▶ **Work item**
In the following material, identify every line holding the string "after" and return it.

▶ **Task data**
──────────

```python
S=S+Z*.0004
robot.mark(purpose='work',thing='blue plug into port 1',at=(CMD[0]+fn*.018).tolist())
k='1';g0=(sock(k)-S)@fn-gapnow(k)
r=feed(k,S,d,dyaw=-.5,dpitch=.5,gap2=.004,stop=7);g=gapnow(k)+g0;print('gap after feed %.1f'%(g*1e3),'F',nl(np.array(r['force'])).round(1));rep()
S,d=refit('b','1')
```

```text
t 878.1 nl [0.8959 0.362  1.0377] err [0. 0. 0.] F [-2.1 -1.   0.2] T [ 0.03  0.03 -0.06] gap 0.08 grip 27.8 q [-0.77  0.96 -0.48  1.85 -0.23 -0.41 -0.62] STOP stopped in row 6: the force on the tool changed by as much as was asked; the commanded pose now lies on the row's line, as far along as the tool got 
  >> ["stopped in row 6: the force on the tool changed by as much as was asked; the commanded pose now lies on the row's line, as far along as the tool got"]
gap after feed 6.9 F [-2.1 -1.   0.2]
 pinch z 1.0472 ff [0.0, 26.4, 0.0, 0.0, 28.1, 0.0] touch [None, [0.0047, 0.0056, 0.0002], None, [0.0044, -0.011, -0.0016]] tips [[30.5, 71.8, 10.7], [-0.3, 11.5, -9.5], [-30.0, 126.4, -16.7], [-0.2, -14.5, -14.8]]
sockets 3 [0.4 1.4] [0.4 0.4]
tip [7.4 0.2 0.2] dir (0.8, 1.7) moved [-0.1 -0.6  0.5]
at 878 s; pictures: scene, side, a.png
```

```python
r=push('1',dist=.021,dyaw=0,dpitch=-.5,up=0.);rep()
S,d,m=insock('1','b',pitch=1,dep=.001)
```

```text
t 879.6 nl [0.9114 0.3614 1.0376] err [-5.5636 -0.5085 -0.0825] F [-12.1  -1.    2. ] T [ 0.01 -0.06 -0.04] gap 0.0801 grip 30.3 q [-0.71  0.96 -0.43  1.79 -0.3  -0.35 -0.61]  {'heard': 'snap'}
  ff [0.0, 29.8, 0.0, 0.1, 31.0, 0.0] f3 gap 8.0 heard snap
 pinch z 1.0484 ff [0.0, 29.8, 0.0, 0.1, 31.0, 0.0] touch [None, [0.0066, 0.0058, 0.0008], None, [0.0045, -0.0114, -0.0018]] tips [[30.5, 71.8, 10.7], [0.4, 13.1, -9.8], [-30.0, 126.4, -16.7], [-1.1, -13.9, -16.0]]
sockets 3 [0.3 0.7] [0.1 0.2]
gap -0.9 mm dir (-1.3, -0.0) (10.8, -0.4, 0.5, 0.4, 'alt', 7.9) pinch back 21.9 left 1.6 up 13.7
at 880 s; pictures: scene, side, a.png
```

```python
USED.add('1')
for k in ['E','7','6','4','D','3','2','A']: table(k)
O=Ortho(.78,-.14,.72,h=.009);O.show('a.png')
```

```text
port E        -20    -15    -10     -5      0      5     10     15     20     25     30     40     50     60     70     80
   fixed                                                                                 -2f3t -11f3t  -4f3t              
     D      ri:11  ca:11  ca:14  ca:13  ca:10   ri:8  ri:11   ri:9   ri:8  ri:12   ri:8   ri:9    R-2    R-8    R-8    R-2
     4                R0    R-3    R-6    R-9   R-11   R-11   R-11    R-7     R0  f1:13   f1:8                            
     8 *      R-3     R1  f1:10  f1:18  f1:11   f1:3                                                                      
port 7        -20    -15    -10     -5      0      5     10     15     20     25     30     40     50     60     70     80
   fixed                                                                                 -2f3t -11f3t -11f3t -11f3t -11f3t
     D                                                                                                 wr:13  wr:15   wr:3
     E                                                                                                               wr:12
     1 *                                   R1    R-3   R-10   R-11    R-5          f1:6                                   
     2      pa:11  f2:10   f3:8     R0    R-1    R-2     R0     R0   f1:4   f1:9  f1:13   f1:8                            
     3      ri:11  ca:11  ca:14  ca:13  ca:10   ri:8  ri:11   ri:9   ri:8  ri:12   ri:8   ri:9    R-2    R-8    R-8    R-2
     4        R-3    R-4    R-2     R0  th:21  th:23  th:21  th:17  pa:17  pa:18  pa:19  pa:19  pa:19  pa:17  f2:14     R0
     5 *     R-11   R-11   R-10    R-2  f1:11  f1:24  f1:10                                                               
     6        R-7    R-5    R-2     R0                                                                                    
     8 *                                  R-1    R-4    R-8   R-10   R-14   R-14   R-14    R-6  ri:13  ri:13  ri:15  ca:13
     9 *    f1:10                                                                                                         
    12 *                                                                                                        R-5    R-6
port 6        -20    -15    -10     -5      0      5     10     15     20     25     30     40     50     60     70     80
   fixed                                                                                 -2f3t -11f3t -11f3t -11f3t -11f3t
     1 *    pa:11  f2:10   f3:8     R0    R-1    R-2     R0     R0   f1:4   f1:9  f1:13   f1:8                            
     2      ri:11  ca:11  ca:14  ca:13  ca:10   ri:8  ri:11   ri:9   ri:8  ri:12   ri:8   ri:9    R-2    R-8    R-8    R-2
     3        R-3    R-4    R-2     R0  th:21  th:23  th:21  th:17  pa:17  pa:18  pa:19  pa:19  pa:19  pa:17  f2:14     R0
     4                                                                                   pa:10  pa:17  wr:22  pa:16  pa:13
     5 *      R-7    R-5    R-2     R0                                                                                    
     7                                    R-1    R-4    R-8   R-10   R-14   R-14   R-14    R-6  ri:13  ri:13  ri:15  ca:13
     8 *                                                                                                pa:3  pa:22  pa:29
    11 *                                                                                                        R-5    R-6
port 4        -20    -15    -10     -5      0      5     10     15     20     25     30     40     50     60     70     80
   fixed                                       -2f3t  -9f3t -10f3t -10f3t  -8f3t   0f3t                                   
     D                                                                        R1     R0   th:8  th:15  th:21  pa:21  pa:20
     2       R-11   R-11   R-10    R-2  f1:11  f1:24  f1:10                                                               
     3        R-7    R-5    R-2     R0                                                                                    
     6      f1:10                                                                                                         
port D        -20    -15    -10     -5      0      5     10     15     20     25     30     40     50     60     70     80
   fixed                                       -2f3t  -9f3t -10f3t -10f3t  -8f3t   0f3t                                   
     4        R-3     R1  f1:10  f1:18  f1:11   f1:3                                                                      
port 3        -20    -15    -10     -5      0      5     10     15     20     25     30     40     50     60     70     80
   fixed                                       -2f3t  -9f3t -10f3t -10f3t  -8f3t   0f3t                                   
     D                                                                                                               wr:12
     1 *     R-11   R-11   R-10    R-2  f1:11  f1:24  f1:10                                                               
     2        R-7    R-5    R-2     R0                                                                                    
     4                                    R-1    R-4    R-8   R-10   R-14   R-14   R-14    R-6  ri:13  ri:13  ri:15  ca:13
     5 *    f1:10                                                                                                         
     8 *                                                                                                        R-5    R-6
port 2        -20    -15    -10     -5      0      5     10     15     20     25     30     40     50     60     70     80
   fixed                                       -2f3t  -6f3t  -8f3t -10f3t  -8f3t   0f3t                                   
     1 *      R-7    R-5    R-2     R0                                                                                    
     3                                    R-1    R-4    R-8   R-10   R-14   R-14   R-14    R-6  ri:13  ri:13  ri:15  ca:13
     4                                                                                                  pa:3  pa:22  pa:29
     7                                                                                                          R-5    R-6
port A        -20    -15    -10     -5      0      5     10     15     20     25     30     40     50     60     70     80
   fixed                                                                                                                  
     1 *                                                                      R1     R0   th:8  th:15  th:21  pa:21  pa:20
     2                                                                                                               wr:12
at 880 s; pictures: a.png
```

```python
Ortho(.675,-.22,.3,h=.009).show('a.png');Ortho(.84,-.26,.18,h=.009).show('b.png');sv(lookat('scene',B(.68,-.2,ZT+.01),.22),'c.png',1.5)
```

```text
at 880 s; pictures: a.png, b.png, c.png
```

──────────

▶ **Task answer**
r=feed(k,S,d,dyaw=-.5,dpitch=.5,gap2=.004,stop=7);g=gapnow(k)+g0;print('gap after feed %.1f'%(g*1e3),'F',nl(np.array(r['force'])).round(1));rep()
gap after feed 6.9 F [-2.1 -1.   0.2]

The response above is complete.